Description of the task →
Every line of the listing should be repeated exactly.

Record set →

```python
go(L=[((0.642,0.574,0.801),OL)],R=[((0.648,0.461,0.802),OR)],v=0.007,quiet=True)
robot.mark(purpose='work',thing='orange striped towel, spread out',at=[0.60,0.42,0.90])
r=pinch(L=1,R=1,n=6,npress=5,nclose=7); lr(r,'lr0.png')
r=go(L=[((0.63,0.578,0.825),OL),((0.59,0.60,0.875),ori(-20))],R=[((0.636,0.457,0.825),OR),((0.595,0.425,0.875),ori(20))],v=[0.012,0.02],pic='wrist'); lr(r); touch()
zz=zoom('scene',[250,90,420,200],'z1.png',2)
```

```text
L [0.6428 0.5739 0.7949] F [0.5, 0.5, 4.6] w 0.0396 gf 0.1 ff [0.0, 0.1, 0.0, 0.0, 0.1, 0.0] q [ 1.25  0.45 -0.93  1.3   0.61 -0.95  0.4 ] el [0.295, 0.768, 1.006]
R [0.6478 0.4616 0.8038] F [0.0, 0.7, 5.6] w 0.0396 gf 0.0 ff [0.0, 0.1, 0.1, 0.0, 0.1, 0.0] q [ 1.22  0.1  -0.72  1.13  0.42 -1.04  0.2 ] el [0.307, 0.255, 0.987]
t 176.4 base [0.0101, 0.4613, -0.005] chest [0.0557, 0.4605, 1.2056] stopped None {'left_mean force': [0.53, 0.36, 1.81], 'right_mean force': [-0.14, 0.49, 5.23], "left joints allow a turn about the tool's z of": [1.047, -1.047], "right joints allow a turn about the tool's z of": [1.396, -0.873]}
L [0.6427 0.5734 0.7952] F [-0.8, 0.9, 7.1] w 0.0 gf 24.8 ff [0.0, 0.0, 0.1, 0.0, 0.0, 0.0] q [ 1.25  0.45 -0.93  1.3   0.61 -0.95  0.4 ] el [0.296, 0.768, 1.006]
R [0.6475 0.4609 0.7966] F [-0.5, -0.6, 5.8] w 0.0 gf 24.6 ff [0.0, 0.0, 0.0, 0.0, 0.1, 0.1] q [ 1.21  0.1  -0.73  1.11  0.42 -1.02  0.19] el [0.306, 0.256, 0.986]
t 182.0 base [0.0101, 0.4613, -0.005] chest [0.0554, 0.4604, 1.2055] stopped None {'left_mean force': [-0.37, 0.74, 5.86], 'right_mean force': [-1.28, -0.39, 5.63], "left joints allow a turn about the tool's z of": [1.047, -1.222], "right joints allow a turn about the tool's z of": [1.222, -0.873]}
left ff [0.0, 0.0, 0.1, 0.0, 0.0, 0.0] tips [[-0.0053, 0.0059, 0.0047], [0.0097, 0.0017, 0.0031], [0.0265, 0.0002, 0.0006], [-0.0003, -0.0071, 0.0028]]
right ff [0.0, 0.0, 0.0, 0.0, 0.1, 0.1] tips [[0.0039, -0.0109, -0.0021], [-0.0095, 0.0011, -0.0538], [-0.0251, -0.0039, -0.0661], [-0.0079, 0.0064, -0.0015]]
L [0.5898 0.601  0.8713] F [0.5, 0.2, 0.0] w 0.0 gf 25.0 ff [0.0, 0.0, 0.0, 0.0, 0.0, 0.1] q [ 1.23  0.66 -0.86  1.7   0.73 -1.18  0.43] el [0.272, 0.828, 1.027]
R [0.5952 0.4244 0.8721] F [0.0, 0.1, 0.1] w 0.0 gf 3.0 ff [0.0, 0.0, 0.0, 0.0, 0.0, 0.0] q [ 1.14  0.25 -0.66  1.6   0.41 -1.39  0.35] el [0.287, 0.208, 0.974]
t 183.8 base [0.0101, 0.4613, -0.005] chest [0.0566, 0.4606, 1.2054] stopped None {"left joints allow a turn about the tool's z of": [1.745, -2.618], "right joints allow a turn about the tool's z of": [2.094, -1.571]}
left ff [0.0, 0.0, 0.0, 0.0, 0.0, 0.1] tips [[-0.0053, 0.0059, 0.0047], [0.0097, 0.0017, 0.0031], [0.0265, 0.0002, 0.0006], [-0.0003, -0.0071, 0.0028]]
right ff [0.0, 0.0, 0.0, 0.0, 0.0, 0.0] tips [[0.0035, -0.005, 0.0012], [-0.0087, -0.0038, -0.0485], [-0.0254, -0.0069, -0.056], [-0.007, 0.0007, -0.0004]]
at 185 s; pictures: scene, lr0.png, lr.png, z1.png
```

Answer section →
```python
go(L=[((0.642,0.574,0.801),OL)],R=[((0.648,0.461,0.802),OR)],v=0.007,quiet=True)
robot.mark(purpose='work',thing='orange striped towel, spread out',at=[0.60,0.42,0.90])
r=pinch(L=1,R=1,n=6,npress=5,nclose=7); lr(r,'lr0.png')
r=go(L=[((0.63,0.578,0.825),OL),((0.59,0.60,0.875),ori(-20))],R=[((0.636,0.457,0.825),OR),((0.595,0.425,0.875),ori(20))],v=[0.012,0.02],pic='wrist'); lr(r); touch()
zz=zoom('scene',[250,90,420,200],'z1.png',2)
```

```text
L [0.6428 0.5739 0.7949] F [0.5, 0.5, 4.6] w 0.0396 gf 0.1 ff [0.0, 0.1, 0.0, 0.0, 0.1, 0.0] q [ 1.25  0.45 -0.93  1.3   0.61 -0.95  0.4 ] el [0.295, 0.768, 1.006]
R [0.6478 0.4616 0.8038] F [0.0, 0.7, 5.6] w 0.0396 gf 0.0 ff [0.0, 0.1, 0.1, 0.0, 0.1, 0.0] q [ 1.22  0.1  -0.72  1.13  0.42 -1.04  0.2 ] el [0.307, 0.255, 0.987]
t 176.4 base [0.0101, 0.4613, -0.005] chest [0.0557, 0.4605, 1.2056] stopped None {'left_mean force': [0.53, 0.36, 1.81], 'right_mean force': [-0.14, 0.49, 5.23], "left joints allow a turn about the tool's z of": [1.047, -1.047], "right joints allow a turn about the tool's z of": [1.396, -0.873]}
L [0.6427 0.5734 0.7952] F [-0.8, 0.9, 7.1] w 0.0 gf 24.8 ff [0.0, 0.0, 0.1, 0.0, 0.0, 0.0] q [ 1.25  0.45 -0.93  1.3   0.61 -0.95  0.4 ] el [0.296, 0.768, 1.006]
R [0.6475 0.4609 0.7966] F [-0.5, -0.6, 5.8] w 0.0 gf 24.6 ff [0.0, 0.0, 0.0, 0.0, 0.1, 0.1] q [ 1.21  0.1  -0.73  1.11  0.42 -1.02  0.19] el [0.306, 0.256, 0.986]
t 182.0 base [0.0101, 0.4613, -0.005] chest [0.0554, 0.4604, 1.2055] stopped None {'left_mean force': [-0.37, 0.74, 5.86], 'right_mean force': [-1.28, -0.39, 5.63], "left joints allow a turn about the tool's z of": [1.047, -1.222], "right joints allow a turn about the tool's z of": [1.222, -0.873]}
left ff [0.0, 0.0, 0.1, 0.0, 0.0, 0.0] tips [[-0.0053, 0.0059, 0.0047], [0.0097, 0.0017, 0.0031], [0.0265, 0.0002, 0.0006], [-0.0003, -0.0071, 0.0028]]
right ff [0.0, 0.0, 0.0, 0.0, 0.1, 0.1] tips [[0.0039, -0.0109, -0.0021], [-0.0095, 0.0011, -0.0538], [-0.0251, -0.0039, -0.0661], [-0.0079, 0.0064, -0.0015]]
L [0.5898 0.601  0.8713] F [0.5, 0.2, 0.0] w 0.0 gf 25.0 ff [0.0, 0.0, 0.0, 0.0, 0.0, 0.1] q [ 1.23  0.66 -0.86  1.7   0.73 -1.18  0.43] el [0.272, 0.828, 1.027]
R [0.5952 0.4244 0.8721] F [0.0, 0.1, 0.1] w 0.0 gf 3.0 ff [0.0, 0.0, 0.0, 0.0, 0.0, 0.0] q [ 1.14  0.25 -0.66  1.6   0.41 -1.39  0.35] el [0.287, 0.208, 0.974]
t 183.8 base [0.0101, 0.4613, -0.005] chest [0.0566, 0.4606, 1.2054] stopped None {"left joints allow a turn about the tool's z of": [1.745, -2.618], "right joints allow a turn about the tool's z of": [2.094, -1.571]}
left ff [0.0, 0.0, 0.0, 0.0, 0.0, 0.1] tips [[-0.0053, 0.0059, 0.0047], [0.0097, 0.0017, 0.0031], [0.0265, 0.0002, 0.0006], [-0.0003, -0.0071, 0.0028]]
right ff [0.0, 0.0, 0.0, 0.0, 0.0, 0.0] tips [[0.0035, -0.005, 0.0012], [-0.0087, -0.0038, -0.0485], [-0.0254, -0.0069, -0.056], [-0.007, 0.0007, -0.0004]]
at 185 s; pictures: scene, lr0.png, lr.png, z1.png
```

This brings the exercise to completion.